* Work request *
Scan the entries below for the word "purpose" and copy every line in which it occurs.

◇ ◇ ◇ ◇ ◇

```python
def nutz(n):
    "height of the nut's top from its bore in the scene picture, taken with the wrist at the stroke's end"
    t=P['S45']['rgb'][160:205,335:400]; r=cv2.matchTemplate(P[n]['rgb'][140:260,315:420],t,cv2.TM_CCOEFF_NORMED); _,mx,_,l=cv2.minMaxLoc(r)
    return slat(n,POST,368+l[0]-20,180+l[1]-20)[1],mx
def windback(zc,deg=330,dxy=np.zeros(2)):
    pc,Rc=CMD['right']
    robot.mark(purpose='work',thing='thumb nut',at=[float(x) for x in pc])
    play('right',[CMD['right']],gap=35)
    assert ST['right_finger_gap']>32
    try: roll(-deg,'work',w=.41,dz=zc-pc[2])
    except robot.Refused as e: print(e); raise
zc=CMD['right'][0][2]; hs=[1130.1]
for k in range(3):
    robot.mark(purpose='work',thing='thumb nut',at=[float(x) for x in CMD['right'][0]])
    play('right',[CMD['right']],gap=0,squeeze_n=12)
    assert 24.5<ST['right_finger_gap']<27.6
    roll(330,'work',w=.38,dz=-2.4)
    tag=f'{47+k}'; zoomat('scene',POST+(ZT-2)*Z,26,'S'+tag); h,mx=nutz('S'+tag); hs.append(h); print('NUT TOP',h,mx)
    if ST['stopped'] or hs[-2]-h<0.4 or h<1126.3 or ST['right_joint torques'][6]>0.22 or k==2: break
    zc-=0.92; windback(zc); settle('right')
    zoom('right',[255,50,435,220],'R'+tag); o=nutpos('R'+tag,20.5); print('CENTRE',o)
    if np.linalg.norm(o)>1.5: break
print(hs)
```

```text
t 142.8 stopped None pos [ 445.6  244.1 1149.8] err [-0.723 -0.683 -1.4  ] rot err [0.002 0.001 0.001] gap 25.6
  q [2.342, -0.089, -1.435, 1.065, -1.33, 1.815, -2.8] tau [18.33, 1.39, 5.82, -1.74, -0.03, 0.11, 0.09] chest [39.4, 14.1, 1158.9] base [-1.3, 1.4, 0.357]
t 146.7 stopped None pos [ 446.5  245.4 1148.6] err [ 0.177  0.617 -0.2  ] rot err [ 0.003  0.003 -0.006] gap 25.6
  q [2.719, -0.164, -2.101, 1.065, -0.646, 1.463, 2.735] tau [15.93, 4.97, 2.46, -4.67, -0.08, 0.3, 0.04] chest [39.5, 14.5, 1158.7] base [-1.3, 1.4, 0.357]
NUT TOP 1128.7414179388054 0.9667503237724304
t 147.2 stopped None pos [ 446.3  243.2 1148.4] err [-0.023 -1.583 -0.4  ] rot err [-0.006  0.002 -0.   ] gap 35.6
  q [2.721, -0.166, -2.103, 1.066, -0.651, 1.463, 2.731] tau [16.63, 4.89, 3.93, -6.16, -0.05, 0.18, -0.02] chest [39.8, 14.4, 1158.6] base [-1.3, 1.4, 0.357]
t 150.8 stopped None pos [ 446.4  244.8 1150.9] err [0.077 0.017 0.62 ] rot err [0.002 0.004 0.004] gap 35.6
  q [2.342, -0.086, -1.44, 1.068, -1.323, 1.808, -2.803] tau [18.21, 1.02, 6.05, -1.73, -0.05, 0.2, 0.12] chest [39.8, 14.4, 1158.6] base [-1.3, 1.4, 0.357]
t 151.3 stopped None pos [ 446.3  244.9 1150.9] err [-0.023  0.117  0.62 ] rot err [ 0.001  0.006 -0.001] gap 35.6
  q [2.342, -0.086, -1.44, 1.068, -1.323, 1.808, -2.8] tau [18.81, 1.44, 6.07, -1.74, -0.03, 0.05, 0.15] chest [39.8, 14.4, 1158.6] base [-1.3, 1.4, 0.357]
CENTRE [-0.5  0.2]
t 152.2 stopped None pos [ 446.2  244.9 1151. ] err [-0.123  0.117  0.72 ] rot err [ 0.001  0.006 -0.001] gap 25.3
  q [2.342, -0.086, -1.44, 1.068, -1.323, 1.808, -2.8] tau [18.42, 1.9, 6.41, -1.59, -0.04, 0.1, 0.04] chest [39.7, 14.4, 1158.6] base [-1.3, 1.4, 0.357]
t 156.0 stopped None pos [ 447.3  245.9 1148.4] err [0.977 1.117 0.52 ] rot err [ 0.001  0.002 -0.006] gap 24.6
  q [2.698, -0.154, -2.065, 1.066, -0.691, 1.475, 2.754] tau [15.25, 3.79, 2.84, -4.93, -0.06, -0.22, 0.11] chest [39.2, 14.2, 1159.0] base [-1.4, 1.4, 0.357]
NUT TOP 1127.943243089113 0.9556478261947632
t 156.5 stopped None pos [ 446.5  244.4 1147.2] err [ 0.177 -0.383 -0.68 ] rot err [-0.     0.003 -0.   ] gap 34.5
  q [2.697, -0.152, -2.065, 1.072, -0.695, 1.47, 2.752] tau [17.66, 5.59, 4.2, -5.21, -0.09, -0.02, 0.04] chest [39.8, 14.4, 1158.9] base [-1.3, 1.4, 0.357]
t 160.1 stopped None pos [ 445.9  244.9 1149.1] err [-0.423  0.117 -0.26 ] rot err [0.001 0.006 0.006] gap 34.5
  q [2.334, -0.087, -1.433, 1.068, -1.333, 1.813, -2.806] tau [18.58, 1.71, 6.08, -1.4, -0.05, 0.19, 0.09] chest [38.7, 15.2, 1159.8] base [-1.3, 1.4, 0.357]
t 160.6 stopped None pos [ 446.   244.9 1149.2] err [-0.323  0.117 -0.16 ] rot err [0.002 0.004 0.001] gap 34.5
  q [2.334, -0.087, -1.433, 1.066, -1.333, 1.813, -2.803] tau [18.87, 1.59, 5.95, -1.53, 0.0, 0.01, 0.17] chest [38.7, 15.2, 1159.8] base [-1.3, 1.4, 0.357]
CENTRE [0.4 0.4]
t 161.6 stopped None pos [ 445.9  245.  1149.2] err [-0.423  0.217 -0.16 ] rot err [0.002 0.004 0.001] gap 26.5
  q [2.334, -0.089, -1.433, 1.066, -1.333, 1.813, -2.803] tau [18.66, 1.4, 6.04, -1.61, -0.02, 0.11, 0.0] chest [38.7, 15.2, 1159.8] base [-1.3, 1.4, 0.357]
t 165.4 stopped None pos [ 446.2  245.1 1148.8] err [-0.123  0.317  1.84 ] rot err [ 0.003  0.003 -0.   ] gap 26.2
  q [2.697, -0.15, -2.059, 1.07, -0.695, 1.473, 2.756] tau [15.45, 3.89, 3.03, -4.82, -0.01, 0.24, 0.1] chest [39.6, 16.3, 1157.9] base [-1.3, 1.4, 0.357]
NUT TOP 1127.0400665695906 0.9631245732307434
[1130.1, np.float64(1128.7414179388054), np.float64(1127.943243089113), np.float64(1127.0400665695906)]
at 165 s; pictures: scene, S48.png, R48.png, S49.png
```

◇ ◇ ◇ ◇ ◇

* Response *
    robot.mark(purpose='work',thing='thumb nut',at=[float(x) for x in pc])
    robot.mark(purpose='work',thing='thumb nut',at=[float(x) for x in CMD['right'][0]])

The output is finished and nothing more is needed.